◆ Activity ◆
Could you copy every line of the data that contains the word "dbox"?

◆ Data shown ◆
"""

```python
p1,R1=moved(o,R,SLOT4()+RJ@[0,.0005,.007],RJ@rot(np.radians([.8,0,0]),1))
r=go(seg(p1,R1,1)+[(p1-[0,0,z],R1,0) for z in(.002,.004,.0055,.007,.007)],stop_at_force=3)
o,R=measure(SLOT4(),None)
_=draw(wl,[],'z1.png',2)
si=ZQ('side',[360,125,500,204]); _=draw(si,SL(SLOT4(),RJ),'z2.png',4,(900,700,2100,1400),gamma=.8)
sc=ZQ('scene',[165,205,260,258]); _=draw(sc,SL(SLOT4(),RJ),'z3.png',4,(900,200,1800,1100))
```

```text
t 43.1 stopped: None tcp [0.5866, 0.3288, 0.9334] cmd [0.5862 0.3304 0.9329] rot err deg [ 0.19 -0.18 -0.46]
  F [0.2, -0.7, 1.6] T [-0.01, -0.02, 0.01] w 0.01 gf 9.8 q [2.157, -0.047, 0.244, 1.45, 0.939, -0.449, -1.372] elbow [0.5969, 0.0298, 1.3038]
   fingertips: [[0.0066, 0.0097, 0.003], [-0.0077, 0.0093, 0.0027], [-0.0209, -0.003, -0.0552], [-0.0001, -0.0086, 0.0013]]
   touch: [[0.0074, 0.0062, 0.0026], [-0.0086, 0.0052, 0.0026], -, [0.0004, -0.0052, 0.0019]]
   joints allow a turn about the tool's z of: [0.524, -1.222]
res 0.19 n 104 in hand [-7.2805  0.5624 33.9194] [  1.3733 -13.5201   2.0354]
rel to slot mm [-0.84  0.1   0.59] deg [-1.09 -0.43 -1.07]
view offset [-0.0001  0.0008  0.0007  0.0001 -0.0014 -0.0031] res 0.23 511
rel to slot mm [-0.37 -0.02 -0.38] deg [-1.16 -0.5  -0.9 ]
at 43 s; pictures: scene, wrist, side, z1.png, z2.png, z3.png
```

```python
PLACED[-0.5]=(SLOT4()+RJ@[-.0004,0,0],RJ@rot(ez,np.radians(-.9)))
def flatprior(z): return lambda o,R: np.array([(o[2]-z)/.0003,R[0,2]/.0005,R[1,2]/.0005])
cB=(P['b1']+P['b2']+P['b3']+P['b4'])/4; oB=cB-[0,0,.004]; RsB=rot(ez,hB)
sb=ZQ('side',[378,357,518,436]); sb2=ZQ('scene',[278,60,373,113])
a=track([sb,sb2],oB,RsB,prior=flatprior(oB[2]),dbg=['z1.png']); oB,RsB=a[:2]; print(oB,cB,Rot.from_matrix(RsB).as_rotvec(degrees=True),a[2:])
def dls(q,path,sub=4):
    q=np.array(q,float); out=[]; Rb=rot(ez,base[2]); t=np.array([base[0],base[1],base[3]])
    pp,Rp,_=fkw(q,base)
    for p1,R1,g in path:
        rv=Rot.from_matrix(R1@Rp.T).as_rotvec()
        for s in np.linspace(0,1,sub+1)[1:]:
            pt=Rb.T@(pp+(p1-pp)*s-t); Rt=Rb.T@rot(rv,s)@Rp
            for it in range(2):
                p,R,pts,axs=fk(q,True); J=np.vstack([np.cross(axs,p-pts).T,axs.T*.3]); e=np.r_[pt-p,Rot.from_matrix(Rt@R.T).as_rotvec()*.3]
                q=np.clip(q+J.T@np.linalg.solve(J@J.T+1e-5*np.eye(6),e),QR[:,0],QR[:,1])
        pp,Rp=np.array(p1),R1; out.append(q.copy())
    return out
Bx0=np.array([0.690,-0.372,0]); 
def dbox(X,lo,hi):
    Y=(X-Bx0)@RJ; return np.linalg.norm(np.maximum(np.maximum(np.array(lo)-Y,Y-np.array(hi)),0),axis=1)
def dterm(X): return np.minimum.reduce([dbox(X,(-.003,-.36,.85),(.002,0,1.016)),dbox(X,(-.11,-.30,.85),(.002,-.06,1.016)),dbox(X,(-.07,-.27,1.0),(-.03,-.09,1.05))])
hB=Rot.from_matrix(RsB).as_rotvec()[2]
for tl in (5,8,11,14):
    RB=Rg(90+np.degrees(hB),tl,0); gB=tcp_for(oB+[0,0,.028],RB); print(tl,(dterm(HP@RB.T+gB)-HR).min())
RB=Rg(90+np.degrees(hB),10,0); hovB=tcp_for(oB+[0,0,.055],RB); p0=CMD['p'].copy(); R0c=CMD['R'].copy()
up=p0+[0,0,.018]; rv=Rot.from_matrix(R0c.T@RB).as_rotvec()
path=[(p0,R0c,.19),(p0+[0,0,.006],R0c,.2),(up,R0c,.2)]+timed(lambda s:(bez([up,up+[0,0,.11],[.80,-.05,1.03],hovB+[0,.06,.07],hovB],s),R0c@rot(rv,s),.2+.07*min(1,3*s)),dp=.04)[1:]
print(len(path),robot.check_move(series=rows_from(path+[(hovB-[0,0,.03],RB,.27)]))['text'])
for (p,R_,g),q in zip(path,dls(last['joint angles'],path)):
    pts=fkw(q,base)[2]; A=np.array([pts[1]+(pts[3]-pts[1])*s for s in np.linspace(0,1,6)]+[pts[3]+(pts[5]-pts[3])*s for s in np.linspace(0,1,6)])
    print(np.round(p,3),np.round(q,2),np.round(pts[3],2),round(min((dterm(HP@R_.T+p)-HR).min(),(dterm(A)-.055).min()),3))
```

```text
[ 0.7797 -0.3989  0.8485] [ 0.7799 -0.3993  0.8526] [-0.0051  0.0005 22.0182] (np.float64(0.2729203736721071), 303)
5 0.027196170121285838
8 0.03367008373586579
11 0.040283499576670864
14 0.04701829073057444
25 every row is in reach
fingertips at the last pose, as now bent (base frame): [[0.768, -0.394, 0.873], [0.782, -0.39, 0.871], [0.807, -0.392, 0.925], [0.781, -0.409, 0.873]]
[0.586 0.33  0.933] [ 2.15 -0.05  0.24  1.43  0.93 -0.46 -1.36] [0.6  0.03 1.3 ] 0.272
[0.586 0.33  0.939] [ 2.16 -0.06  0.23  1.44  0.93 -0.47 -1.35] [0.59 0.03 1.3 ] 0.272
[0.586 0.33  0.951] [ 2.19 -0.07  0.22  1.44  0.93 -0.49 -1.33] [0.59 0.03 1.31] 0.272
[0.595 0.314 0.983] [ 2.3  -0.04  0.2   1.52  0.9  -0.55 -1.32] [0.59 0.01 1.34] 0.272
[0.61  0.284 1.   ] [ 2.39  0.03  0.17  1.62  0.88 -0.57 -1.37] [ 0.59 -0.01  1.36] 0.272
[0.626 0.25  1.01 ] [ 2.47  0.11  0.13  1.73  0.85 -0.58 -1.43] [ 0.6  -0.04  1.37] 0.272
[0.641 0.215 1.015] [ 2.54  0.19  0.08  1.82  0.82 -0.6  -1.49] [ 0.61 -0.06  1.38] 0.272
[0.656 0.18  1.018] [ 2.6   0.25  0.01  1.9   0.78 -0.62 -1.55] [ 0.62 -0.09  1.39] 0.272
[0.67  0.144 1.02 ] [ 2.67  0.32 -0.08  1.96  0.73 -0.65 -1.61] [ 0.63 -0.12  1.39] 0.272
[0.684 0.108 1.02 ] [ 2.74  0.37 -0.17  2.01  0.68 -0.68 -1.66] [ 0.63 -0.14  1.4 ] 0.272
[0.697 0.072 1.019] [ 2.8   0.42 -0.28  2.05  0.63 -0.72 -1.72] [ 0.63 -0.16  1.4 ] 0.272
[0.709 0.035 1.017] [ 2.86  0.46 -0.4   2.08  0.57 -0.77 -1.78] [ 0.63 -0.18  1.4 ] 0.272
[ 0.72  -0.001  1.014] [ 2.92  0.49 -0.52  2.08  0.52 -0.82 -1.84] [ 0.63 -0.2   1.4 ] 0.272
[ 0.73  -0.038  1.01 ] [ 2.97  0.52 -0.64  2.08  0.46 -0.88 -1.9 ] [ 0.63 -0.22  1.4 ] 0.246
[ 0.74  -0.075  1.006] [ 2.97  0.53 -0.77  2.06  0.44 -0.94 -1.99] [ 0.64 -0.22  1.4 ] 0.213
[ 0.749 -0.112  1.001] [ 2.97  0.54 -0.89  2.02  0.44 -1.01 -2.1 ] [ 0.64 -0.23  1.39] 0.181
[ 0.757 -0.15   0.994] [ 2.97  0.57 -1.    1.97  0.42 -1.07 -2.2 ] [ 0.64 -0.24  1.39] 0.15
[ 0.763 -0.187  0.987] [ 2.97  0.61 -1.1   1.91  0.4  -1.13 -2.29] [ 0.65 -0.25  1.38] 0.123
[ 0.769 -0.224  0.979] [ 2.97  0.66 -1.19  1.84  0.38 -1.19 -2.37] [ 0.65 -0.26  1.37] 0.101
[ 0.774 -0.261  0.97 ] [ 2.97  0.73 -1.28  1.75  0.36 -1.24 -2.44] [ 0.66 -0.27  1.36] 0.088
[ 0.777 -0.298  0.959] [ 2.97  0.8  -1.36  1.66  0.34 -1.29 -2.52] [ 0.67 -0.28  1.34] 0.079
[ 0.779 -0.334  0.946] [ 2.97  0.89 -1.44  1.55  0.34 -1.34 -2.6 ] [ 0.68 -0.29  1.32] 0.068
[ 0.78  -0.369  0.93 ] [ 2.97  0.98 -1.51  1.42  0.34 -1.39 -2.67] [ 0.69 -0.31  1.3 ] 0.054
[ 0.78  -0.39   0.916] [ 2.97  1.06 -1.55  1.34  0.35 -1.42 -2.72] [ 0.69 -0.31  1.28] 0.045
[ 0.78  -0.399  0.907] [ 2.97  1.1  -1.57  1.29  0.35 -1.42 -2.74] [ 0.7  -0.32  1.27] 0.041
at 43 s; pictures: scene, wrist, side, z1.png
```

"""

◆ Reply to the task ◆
def dbox(X,lo,hi):
def dterm(X): return np.minimum.reduce([dbox(X,(-.003,-.36,.85),(.002,0,1.016)),dbox(X,(-.11,-.30,.85),(.002,-.06,1.016)),dbox(X,(-.07,-.27,1.0),(-.03,-.09,1.05))])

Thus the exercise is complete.